New Dip On The Block

I haven’t had much time to blog these days, but I did want to share a delicious recipe! This chocolate coconut cream is delicious on its own or to dip fruit into. It’s like a chocolate whipped cream or chocolate mousse. Who wouldn’t love that? Enjoy as a dip for fruit, healthy graham crackers, baby cookies or your fingers (hey, I won’t judge you). We all love it around here!

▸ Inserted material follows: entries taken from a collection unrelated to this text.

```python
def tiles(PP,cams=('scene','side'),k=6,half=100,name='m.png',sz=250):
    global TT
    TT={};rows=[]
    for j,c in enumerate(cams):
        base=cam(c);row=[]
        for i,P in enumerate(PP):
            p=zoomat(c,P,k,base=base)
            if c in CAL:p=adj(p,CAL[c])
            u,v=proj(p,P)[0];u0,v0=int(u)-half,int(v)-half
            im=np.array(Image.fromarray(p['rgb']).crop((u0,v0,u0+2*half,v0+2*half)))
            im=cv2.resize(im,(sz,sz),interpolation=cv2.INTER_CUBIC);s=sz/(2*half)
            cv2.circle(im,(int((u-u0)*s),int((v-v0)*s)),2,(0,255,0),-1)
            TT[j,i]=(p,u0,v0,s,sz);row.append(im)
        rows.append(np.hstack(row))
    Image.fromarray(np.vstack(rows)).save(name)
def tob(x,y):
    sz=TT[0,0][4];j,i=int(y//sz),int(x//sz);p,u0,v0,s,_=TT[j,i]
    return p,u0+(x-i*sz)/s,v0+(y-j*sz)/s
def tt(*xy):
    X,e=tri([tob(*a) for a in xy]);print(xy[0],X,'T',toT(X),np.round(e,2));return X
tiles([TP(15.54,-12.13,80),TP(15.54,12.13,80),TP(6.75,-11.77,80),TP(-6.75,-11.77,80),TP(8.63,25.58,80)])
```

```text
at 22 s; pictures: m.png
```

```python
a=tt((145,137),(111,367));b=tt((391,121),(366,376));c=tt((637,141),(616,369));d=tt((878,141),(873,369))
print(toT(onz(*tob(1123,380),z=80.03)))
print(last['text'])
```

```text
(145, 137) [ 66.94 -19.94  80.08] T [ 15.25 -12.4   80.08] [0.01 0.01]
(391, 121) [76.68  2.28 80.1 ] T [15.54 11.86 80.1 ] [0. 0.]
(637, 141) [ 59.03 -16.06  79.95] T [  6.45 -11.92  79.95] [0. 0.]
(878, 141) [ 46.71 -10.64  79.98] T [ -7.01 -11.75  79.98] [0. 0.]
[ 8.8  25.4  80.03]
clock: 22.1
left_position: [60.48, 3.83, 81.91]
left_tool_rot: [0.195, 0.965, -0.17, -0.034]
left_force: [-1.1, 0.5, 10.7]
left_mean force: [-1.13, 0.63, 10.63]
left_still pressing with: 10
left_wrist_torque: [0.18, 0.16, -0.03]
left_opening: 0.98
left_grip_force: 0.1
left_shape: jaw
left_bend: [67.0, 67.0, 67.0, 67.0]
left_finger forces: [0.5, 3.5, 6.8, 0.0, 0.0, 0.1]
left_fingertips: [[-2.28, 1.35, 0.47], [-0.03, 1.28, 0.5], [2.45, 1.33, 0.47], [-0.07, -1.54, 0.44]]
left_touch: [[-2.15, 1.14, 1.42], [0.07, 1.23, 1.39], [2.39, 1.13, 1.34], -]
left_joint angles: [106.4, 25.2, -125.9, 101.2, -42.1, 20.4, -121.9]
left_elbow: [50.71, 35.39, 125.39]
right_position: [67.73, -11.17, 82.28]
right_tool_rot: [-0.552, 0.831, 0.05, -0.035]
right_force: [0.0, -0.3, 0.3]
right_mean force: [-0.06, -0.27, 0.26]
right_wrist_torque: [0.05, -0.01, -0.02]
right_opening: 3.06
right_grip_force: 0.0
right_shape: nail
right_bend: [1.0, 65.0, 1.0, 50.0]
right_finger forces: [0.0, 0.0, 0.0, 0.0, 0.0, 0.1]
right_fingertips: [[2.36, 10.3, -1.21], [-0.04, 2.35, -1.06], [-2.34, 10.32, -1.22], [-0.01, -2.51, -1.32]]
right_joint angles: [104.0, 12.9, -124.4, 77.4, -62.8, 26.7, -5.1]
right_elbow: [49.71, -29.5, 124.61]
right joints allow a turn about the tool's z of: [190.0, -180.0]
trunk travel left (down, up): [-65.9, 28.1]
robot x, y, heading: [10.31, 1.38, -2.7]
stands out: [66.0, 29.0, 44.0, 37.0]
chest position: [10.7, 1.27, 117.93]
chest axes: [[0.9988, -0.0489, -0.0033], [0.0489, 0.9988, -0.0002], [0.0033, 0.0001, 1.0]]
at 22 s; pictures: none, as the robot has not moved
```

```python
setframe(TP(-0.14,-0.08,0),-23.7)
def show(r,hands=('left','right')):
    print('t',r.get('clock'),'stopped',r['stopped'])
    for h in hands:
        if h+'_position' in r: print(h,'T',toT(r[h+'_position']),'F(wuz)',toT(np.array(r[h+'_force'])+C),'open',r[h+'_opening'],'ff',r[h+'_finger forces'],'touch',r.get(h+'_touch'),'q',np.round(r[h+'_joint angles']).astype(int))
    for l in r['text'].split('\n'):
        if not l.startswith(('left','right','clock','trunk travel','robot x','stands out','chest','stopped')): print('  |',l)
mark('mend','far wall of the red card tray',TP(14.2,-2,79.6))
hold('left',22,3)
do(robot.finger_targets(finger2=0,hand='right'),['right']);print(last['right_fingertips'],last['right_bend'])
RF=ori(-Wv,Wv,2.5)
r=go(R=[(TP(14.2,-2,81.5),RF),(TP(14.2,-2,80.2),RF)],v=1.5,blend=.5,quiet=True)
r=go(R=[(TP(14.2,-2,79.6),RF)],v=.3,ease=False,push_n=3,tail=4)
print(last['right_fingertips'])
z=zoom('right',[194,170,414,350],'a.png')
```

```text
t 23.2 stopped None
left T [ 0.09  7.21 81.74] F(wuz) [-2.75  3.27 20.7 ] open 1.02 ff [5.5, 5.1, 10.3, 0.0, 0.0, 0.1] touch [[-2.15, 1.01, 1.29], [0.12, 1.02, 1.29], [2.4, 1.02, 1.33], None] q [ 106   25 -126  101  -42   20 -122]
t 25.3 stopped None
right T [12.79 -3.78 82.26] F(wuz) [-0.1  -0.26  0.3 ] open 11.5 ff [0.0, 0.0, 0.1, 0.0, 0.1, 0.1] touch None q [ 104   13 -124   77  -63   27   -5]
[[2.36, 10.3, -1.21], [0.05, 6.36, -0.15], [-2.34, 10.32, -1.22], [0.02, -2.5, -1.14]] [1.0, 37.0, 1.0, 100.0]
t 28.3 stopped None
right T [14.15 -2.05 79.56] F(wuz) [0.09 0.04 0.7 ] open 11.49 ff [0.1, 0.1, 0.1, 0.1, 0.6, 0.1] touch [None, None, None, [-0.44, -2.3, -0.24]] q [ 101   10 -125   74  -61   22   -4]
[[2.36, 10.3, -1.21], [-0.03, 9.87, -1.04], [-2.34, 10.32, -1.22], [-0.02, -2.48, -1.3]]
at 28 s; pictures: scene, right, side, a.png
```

Chocolate Coconut Cream Dip


  • 1 (400ml) can coconut milk, refrigerated for at least 8 hours (check your can because some coconut milk cans open on the bottom. In that case you will have to refrigerate your can upside down).
  • 3 tablespoons pure maple syrup
  • 1/2 teaspoon pure vanilla extract
  • 1 1/2 tablespoons unsweetened  cocoa powder


  1. Open the chilled can of refrigerated coconut milk and spoon the thick coconut cream from the top of the can into a medium mixing bowl. The water will be at the bottom of the can and can be saved for a smoothie or other recipe.
  2. Add the maple syrup, vanilla and cocoa powder and beat until combined and smooth.

Enjoy! 🙂


9 thoughts on “New Dip On The Block

  1. Tiffany, I made this for a snack with some blueberries and blackberries we grow in our yard. I thought it was so good it tasted like ice cream, but better! My husband dipped ginger cookies in it and I also had bananas. yum! Thank you for sharing this recipe.